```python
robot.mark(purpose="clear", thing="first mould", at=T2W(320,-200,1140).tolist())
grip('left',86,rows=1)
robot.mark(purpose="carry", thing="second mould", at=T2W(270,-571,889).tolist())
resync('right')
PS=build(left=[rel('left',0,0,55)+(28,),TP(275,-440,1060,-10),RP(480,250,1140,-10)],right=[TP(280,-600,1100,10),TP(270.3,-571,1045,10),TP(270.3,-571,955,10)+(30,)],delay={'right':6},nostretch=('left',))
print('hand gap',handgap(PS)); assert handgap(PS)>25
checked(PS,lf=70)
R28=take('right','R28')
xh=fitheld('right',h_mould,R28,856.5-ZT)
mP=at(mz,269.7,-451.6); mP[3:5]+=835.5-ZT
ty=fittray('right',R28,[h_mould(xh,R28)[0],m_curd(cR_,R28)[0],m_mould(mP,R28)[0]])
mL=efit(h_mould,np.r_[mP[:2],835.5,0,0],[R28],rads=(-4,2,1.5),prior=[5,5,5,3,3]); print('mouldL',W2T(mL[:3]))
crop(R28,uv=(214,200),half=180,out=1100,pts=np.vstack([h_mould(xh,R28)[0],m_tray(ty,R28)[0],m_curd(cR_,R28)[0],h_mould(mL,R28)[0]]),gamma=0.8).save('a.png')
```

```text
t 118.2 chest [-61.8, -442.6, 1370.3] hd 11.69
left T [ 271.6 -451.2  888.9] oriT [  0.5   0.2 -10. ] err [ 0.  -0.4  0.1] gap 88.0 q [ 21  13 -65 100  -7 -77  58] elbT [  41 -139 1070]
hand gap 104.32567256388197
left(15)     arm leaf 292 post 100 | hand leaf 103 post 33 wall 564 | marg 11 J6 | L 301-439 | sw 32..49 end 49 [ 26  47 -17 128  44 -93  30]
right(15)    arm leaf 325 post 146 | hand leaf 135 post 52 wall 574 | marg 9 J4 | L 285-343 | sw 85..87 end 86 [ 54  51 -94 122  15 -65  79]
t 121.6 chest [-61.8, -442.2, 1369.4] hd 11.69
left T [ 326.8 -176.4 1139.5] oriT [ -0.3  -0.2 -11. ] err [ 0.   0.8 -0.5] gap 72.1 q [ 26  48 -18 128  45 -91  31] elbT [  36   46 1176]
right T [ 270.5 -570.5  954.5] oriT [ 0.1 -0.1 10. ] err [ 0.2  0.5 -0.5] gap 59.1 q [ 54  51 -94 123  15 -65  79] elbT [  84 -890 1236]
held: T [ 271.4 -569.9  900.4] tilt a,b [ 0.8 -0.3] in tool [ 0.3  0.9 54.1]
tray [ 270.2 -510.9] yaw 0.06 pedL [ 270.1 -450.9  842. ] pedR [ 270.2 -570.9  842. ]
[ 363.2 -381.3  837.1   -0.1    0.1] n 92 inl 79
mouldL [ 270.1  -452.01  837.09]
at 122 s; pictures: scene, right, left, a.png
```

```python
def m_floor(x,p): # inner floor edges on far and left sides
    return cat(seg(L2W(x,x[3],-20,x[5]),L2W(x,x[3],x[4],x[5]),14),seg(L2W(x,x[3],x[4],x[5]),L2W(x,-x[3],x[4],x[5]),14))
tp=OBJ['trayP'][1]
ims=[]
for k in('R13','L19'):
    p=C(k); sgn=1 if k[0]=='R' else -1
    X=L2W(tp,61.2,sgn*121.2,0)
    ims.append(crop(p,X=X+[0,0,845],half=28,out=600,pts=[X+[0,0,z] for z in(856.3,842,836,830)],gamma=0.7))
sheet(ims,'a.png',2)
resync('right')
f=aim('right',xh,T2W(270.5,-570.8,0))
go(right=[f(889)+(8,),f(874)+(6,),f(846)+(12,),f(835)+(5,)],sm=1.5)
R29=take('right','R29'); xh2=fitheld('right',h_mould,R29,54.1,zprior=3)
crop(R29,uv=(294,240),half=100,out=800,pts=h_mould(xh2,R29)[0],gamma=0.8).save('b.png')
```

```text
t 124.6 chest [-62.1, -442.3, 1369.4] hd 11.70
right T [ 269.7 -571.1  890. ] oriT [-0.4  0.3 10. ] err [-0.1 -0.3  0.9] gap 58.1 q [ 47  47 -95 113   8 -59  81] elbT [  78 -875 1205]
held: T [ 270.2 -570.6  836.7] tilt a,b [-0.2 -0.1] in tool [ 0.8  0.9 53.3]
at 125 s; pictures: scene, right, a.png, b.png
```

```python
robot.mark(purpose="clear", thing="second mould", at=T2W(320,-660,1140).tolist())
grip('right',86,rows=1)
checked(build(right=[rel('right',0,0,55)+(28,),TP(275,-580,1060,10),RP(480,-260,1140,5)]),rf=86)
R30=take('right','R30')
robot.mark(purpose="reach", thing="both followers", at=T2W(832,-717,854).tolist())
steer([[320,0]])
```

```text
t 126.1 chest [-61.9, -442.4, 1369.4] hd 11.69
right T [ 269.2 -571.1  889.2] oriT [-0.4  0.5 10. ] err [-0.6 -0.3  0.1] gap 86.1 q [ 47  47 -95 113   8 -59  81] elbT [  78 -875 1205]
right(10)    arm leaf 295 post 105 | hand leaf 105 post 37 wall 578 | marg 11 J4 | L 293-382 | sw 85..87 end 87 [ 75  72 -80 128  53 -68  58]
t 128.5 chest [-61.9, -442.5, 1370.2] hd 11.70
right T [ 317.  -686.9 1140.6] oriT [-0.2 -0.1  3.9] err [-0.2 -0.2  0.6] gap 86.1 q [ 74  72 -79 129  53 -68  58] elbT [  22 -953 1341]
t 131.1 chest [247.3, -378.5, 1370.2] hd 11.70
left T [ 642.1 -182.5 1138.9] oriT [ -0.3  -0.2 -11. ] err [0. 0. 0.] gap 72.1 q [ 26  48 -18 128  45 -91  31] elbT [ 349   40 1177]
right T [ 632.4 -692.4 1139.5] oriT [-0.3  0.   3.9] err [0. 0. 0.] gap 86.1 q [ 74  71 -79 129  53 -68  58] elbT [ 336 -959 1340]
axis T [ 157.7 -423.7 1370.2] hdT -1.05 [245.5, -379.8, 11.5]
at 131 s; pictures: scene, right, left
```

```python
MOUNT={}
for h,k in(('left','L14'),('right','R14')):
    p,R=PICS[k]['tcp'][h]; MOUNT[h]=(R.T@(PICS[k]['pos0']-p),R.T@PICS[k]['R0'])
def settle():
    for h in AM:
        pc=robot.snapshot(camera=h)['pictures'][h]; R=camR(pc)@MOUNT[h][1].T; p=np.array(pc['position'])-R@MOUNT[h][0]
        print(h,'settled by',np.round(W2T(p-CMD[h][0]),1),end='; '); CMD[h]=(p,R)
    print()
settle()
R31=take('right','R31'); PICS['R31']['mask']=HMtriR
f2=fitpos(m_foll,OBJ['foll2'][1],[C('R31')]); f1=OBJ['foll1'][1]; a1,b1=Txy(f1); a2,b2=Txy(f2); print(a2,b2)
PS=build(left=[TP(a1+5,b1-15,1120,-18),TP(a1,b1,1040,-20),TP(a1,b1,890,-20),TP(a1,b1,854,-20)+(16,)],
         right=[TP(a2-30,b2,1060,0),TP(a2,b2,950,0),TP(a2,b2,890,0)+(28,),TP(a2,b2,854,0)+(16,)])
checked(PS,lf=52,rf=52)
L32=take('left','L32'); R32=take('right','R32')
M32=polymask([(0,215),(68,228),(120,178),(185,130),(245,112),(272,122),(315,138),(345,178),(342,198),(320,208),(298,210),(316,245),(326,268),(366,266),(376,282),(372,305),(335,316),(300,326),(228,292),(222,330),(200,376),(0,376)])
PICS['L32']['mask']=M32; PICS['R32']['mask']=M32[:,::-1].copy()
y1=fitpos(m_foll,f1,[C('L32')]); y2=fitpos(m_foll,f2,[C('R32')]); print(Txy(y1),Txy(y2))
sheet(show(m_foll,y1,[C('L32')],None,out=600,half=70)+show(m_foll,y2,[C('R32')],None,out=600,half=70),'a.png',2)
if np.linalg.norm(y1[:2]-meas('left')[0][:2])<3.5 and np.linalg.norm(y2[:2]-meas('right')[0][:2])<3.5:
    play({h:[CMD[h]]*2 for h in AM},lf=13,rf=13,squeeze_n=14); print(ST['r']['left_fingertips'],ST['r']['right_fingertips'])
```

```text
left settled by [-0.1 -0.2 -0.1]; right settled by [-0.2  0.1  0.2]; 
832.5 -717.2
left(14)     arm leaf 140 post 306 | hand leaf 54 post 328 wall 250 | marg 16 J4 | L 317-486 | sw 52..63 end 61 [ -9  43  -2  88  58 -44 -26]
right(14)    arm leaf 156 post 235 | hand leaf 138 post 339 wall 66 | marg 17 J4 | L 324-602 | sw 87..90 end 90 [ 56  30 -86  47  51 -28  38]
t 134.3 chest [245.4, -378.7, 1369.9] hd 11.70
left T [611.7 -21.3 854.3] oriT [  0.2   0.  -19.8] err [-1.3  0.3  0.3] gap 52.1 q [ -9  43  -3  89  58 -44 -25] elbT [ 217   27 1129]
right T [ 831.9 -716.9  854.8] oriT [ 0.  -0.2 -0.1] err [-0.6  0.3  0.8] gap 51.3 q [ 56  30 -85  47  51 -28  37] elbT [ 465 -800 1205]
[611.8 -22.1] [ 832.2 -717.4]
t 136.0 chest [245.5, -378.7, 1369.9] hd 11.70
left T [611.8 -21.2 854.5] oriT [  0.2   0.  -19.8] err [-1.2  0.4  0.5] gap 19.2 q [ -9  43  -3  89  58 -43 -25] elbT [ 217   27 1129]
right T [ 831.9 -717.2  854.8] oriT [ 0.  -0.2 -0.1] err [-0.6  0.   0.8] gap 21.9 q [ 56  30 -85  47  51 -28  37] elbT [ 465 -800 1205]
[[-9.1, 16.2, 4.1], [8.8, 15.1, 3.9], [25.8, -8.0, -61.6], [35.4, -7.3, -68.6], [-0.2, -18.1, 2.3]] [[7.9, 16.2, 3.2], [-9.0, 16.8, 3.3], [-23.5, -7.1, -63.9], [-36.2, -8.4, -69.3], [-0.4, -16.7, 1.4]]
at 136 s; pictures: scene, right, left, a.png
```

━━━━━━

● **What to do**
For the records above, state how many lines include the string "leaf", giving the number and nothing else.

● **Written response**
5